1st Edition

Greek Scholars between East and West in the Fifteenth Century

By John Monfasani Copyright 2015
    366 Pages
    by Routledge

    366 Pages
    by Routledge

    Although the immense importance for the Renaissance of Greek émigrés to fifteenth-century Italy has long been recognized, much basic research on the phenomenon remains to be done. This new volume by John Monfasani gathers together fourteen studies filling in some of the gaps in our knowledge. The philosophers George Gemistus Pletho and George Amiroutzes, the great churchman Cardinal Bessarion, and the famous humanists George of Trebizond and Theodore Gaza are the subjects of some of the articles. Other articles treat the émigrés as a group within the wider frame of contemporary issues, such as humanism, the theological debate between the Orthodox and Roman Catholics, and the process of translating Greek texts into Latin. Furthermore, some notable Latin figures also enter into several of the articles in a detailed way, specifically, Nicholas of Cusa, Niccolò Perotti, and Pietro Balbi.

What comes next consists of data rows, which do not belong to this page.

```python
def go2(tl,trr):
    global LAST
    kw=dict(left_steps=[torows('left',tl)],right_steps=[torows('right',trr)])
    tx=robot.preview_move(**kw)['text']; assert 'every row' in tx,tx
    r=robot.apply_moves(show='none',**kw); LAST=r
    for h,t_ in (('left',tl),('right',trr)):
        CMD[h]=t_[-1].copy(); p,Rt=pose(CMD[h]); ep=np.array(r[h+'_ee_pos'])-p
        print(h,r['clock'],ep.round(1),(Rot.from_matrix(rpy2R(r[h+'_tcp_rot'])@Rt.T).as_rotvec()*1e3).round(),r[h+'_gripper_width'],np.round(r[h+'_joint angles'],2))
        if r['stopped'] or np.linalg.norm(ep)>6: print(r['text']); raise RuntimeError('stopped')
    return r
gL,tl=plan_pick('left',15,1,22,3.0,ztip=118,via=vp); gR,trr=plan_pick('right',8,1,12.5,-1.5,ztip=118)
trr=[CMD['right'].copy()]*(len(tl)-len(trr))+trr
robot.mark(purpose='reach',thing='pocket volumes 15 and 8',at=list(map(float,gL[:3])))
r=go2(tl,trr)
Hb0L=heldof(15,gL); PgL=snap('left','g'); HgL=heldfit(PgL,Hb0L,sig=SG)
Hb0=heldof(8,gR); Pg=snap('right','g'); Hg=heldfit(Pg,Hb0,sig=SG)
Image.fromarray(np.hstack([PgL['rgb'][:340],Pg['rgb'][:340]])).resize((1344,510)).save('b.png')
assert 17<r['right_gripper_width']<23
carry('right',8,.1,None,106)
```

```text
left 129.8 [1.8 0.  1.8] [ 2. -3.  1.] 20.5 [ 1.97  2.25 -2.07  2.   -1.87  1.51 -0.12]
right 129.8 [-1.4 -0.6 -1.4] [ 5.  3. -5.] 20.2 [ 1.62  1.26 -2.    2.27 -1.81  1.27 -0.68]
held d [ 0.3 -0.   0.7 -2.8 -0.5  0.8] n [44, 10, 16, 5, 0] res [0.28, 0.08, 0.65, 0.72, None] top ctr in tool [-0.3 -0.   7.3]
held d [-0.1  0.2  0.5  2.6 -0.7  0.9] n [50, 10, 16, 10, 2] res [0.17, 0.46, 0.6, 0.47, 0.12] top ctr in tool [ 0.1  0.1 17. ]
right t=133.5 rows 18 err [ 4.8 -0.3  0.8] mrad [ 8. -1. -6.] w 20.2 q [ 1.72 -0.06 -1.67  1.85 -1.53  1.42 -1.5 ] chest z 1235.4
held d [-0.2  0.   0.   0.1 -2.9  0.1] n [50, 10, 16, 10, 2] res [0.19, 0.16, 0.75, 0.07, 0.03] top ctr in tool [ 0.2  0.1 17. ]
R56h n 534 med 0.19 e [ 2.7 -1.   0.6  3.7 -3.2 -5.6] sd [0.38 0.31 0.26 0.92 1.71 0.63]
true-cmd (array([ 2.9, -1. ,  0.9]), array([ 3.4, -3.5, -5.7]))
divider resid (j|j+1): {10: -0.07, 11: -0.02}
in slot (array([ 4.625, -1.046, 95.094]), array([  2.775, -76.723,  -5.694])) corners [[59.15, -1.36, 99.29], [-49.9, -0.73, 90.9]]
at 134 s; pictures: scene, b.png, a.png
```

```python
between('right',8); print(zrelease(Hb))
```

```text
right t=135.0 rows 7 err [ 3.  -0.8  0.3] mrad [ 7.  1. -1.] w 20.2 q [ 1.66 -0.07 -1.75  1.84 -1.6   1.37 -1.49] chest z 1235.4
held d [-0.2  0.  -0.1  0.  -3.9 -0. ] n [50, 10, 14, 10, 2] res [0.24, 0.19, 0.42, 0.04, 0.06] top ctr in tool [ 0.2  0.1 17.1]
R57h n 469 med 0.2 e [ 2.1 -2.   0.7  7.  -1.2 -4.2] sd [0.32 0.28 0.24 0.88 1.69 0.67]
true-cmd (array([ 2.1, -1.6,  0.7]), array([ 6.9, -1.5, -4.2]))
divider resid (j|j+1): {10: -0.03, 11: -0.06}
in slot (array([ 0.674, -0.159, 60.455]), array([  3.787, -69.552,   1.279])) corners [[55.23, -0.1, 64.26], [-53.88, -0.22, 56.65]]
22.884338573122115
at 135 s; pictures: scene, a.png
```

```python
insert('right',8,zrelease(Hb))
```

    Contents: Preface; The Greeks and Renaissance humanism; The pro-Latin apologetics of the Greek émigrés to quattrocento Italy; Pletho’s date of death and the burning of his Laws; George Gemistus Pletho and the West: Greek émigrés, Latin scholasticism, and Renaissance humanism; The ‘lost’ final part of George Amiroutzes’ Dialogus de Fide in Christum and Zanobi Acciaiuoli; A note on George Amiroutzes (c. 1400-c. 1469) and his moral argument against the transmigration of souls; Cardinal Bessarion’s own translation of the In Calumniatorem Platonis; Niccolò Perotti and Bessarion’s In Calumniatorem Platonis; Cardinal Bessarion’s Greek and Latin sources in the Plato-Aristotle controversy of the 15th century and Nicholas of Cusa’s relation to the controversy; The pre- and post-history of Cardinal Bessarion’s 1469 In Calumniatorem Platonis; A tale of two books: Bessarion’s In Calumniatorem Platonis and George of Trebizond’s Comparatio Philosophorum Platonis et Aristotelis; Aristotle as scribe of nature: the title-page of MS Vat. Lat. 2094; George of Trebizond’s critique of Theodore Gaza’s translation of the Aristotelian Problemata; Some quattrocento translators of St Basil the Great: Gaspare Zacchi, Episcopus Anonymus, Pietro Balbi, Athanasius Chalkeopoulos, and Cardinal Bessarion; Addenda et corrigenda; Indexes.

    Biography

    John Monfasani is Professor in the Department of History, State University of New York at Albany, USA.